Etched, building frontier inference clusters led by Gavin Uberti, Robert Wachen, Chris Zhu, and the team, has emerged out of stealth with $1B+ in customer contracts and $800M raised. The Series B was led by Stripes, with participation from Ribbit Capital, Radical Ventures, Positive Sum, Primary, & Argo.


Frontier Inference Infrastructure.


The company builds hardware systems for frontier inference clusters, co-designing chips, racks, software, and manufacturing methods to optimize throughput, latency, cost, and power efficiency across both prefill and decode workloads.


Earlier this year, its A0 silicon returned from TSMC N4P, and the team is now validating its first rack-scale product with customers, supported by reported demand of approximately $1B.


The organization has grown to more than 400 engineers with experience from companies including NVIDIA, Google TPU teams, Broadcom, SK Hynix, and TSMC. It has raised approximately $800M across multiple financings, including a strategic investment from VentureTech Alliance, and is expanding its collaboration with leading semiconductor manufacturers.


Designing a New Pareto Frontier.


The company is building inference systems that push the Pareto frontier for frontier AI workloads, including trillion-parameter MoEs, long-context models, and agentic systems. This requires deep co-design across chips, packages, PCBs, cooling systems, interconnects, and cluster software.

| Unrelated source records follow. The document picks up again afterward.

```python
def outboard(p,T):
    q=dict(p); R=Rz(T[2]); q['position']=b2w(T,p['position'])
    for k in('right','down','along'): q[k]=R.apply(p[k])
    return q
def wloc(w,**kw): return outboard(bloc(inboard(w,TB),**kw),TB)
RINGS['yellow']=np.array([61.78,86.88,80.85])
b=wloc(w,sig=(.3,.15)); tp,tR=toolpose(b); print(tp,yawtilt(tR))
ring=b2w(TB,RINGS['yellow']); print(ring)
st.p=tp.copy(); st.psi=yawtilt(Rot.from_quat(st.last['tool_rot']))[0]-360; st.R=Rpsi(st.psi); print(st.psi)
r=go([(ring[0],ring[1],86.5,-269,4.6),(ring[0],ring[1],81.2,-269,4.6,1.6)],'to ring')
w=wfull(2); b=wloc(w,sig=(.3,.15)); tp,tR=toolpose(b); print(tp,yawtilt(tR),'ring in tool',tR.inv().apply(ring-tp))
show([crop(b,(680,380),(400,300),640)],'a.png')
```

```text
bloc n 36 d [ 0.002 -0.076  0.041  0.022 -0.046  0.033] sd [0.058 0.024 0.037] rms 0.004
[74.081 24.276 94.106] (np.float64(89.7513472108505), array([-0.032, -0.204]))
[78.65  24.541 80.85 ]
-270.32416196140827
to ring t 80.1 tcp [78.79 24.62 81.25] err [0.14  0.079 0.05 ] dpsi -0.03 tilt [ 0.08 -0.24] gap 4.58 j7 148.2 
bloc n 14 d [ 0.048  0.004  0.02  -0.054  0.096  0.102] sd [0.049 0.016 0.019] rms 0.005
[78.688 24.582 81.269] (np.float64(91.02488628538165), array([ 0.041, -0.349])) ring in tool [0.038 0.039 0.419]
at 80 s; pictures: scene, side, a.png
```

Two key architectural breakthroughs underpin this approach:


Low Voltage Inference (LVI):


Traditional AI accelerators are constrained by thermal limits, where higher FLOPs utilization leads to throttling and reduced sustained throughput. LVI addresses this by operating key compute blocks at significantly lower voltage, enabling higher FLOPs density and sustaining over 80% of peak compute without thermal throttling. Achieving this requires end-to-end co-design, spanning circuit design, scheduling, power delivery, packaging, and cooling systems.


Cluster Scale Memory (CSM):


To overcome memory and interconnect bottlenecks in current HBM-based systems, CSM introduces a low-latency shared memory architecture across the cluster. This hybrid HBM/SRAM approach enables higher capacity while significantly reducing memory access latency, improving both throughput and responsiveness for inference workloads.


These systems are being developed in close collaboration with leading AI companies, cloud providers, and hyperscalers. The company has validated rack-scale systems in representative data center environments and simulated production-scale workloads using real traffic patterns, supported by distributed engineering teams working closely with supply-chain partners globally.


Getting to Gigawatt Scale.


Early customer testing shows strong performance across throughput, latency, and power efficiency for inference workloads. The company plans to share additional performance and roadmap updates over the coming months.


First rack systems are scheduled to ship this summer, with production already underway to fulfill more than $1B in customer contracts. To support continuous development and deployment cycles, the company has established a Taiwan manufacturing facility, along with a data center, test environment, and NPI prototyping lab in its San Jose office.


The organization is structured for vertical integration at gigawatt scale, co-locating chip designers, inference engineers, thermal specialists, and systems teams to accelerate iteration across the full hardware and software stack.